Lorsque l’on analyse les études portant sur l’immunothérapie dans le cancer, on constate rapidement qu’une fraction non négligeable de patients répond aux traitements avec des approches très variées : anti-CTLA4, anti-PD-1, anti-PD-L1, CAR T cells, virus oncolytiques… Et ces réponses, lorsqu’elles surviennent, sont très souvent de longue durée. Par ailleurs, les premières études sur les combinaisons de ces agents entre eux ou avec d’autres modes thérapeutiques sont très encourageantes.
A contrario, une majorité de patients ne répond pas, ou mal, tandis qu’on ne dispose pas de biomarqueur réellement fiable pour pronostiquer la réponse. Enfin, les combinaisons, aussi efficaces soient-elles, ne sont pas dénuées de toxicité.
Pour mieux comprendre ces phénomènes, il faut revenir aux fondamentaux : quand une tumeur se développe, elle est dans un premier temps éliminée par l’organisme avant que ne s’installe une tolérance et puis un échappement aux phénomènes immunitaires de défense. C’est ici qu’interviennent les inhibiteurs des points de contrôle (anti-CTLA, anti-PD1/PD-L1). Mais de nouveaux épitopes peuvent se développer avec des mutations faux sens, ces mutations ponctuelles dans lesquelles un nucléotide d’un codon est changé, modifiant l’acide aminé et rendant la protéine traduite non fonctionnelle. On sait aussi que la réponse clinique aux inhibiteurs des points de contrôle est liée à l’importance de ces mutations faux sens au sein de la tumeur et donc à l’infiltration intratumorale des CD8 et à l’expression des ligands de PD-1. Lorsque cette inhibition ne peut plus se produire, la tumeur se développe à nouveau, un phénomène qui peut être bloqué par la vaccination.
L’autre question qui se pose est celle de savoir pourquoi certaines tumeurs (dites ‘chaudes’), le mélanome par exemple, sont très sensibles à ces inhibiteurs, tandis que d’autres dites ‘froides’, dont l’adénocarcinome pancréatique, ne le sont pas.

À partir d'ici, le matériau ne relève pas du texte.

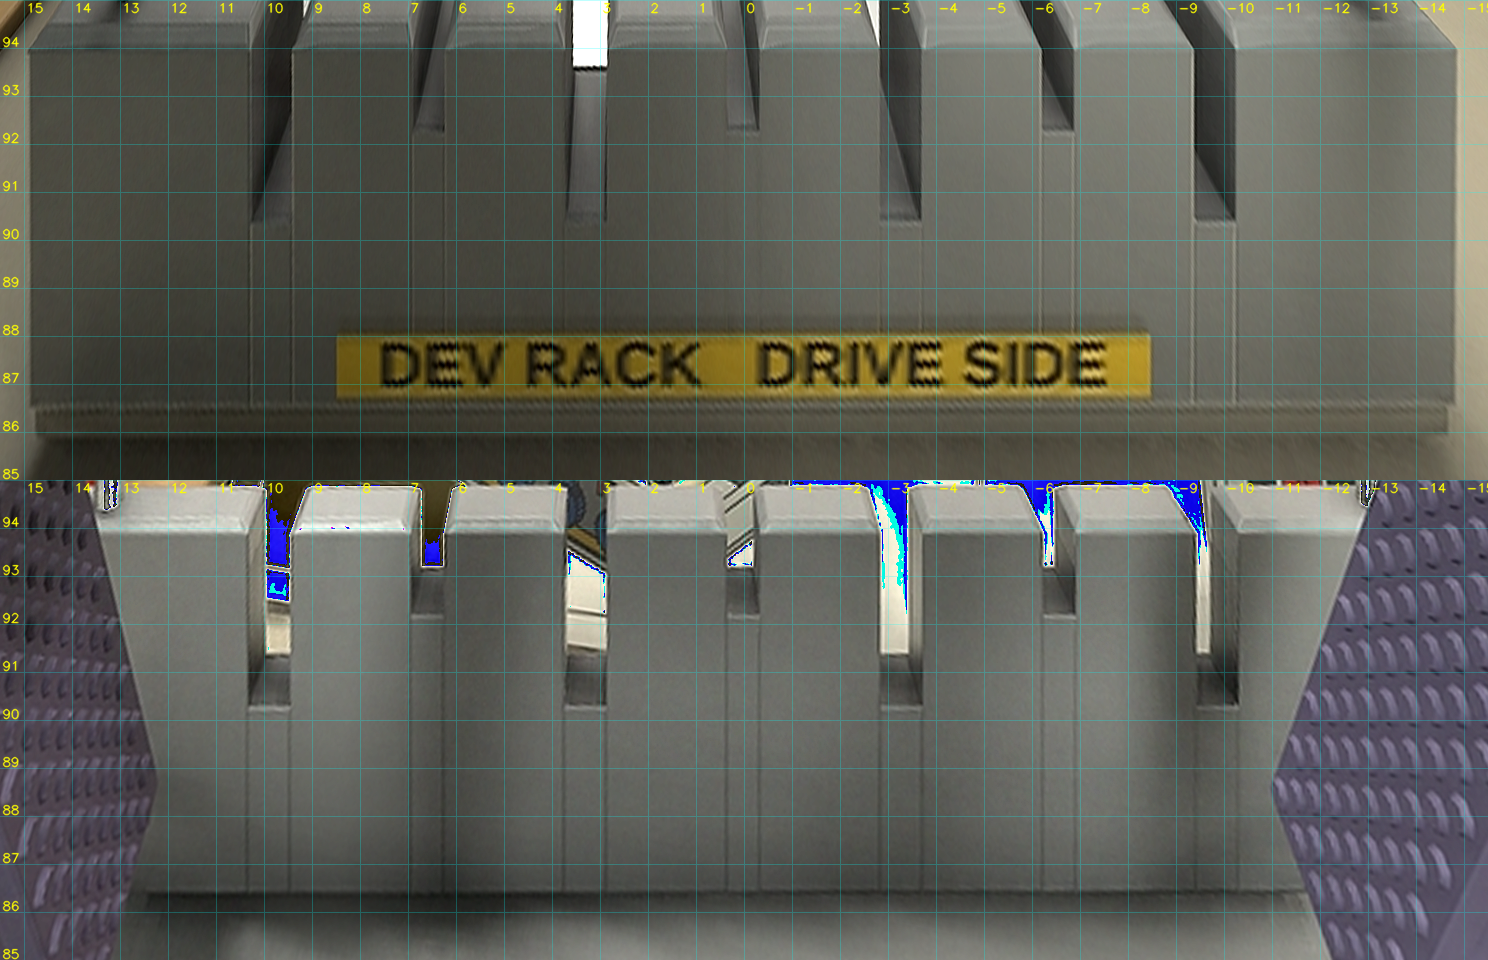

Avec en filigrane la question de la possibilité de ‘réchauffer’ ces tumeurs froides de manière à permettre aux inhibiteurs des points de contrôle d’exercer leur activité. Cette manipulation a déjà été réalisée sur modèle murin de cancers pancréatiques avec des agents de chimiothérapie connus (gemcitabine, nab-paclitaxel) ou encore des agonistes de CD40. Les souris traitées de la sorte sont à nouveau sensibles aux anti-PD-1/PD-L1 et aux anti-CTLA4 et voient ainsi leur survie allongée.
On entre ainsi de plein pied dans le domaine des combinaisons et des synergies possibles entre inhibiteurs des points de contrôle et traitements manipulateurs des cellules T (vaccins, CAR T-cells), mais aussi de leur combinaison entre eux ou avec d’autres agents : les inhibiteurs de l’environnement tumoral, les agents favorisant le trafic des cellules T, les agents réparateurs des déficits de présentation d’antigène, les agonistes des cellules T, …

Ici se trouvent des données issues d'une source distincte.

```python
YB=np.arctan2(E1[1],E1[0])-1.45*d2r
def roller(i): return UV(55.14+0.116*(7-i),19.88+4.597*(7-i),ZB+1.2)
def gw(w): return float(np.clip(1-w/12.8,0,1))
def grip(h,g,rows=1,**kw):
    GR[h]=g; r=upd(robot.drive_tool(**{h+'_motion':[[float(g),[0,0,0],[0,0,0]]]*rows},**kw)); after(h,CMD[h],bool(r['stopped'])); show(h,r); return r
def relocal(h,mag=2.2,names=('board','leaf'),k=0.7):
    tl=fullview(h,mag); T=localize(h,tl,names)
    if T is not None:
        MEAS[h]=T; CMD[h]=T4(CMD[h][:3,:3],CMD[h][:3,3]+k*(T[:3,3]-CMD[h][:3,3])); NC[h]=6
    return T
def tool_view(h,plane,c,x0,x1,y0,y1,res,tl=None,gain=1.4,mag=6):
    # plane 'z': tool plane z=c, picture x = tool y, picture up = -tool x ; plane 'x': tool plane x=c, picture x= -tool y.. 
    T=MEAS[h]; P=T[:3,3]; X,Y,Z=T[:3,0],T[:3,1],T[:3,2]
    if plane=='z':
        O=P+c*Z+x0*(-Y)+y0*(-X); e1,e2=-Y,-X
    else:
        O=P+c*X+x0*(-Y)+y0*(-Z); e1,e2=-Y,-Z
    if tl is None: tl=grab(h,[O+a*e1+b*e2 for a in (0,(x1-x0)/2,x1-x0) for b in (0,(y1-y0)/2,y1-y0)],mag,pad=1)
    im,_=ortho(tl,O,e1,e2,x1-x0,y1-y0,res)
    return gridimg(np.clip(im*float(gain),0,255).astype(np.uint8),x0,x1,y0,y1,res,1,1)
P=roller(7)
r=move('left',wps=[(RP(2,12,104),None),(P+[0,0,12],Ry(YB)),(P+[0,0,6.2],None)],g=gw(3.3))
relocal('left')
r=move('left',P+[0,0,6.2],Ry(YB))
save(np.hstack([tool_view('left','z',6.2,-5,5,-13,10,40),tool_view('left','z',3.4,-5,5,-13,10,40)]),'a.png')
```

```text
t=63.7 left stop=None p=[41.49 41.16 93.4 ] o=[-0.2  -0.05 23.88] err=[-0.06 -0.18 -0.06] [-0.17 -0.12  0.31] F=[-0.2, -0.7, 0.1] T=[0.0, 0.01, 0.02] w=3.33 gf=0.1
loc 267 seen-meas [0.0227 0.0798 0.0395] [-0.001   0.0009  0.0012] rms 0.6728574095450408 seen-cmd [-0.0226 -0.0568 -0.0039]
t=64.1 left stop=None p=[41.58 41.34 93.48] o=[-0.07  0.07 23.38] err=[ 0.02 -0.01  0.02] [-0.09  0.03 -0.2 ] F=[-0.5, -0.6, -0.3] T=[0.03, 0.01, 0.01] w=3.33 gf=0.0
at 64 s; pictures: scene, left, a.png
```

Mais pas uniquement. Les études préliminaires sur l’association radiothérapie – inhibiteur des points de contrôle sont intéressantes à ce propos. Mais elles se fondent sur un rationnel inattaquable : les modes d’action de ces deux moyens thérapeutiques sur l’immunité sont fondamentalement différents.
Le sujet est donc vaste, et on n’est encore qu’aux prémices de l’utilisation de ces thérapies car il existe un nombre incalculable de produits efficaces et donc de combinaisons possibles. Enfin qu’en est-il de la toxicité de ces combinaisons, autant pour le patient que pour la société en termes de coûts ?

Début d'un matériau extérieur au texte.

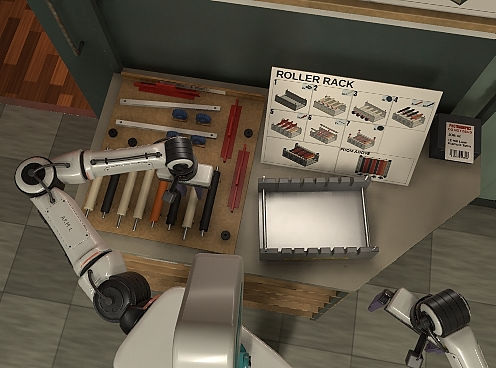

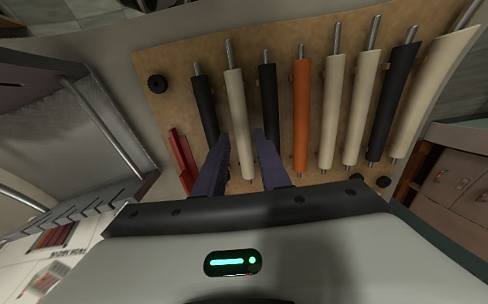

Quoi qu’il en soit et dans l’immédiat, Robert Vonderheide suggère de lancer des études qui vont au-delà de la simple mesure de PD-L1 en immunohistochimie, de mieux comprendre les séquençages et les mutations, et d’identifier des biomarqueurs qui permettent de ne soigner que les répondeurs et éliminer le risque de toxicité chez les non-répondeurs.